Você é o menino dos meus olhos,
O brilho em minha visão.
É meu pedido à estrela,
Uma rosa, um sonho,
Que brotou em meu coração.

Sakura: Sei que vc vai ficar com vergonha, mas este poeminha tá muito fofo!

Quando terminei, nem deu mais vontade de dar peteleco. Não deu. Deu vontade é de encolher, de descrever, de me curvar sobre meu material também, assim, e ficar quietaço... E foi aí que eu dei um monte de petelecos de uma vez só. Um monte! Mas parei quando ele mandou. E ia parar mesmo que não tivesse mandado. Bom, acho que ia. E... Fiquei o mó curioso em saber pra quem o Sasuke tava escrevendo... E, quer saber? Gostei do que ele escreveu... Queria que tivesse sido eu.

Foi aí que uma coisa passou pela minha cabeça, no poema estava escrito: Você é o menino dos meus olhos. Isso quer dizer que o Sasuke é gay? Não que eu tenha alguma coisa contra, na verdade, não. Não me importo. Isso. Não tô nem aí, mas agora fiquei surpreso... Talvez, só talvez, ele tenha medo de julgamentos, por isso é tão tímido. Só uma hipótese. Mas não o julgo. Eu meio que sou... Esquece, deixa pra lá.

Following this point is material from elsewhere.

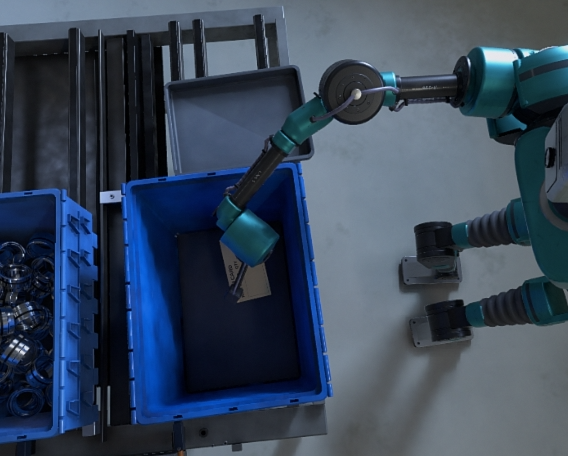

Aí, morgando, fiquei olhando pro nada e prestando atenção na aula de português. E o sinal bateu e eu dei um último peteleco na orelha do Sasuke de novo, bem forte, pra não perder o jeito e gritei:

— Seu Morfético!

E fui embora, eu de volta, dando porrada nos braços dos camaradas, abraçando a Sakura, a Hinata, a Ino. ⁷Todo mundo feliz⁷ por eu ter desmorfado – menos o Sasueta, ta-di-nho!

Sakura: Eu não tava feliz, Naruto... Não tava!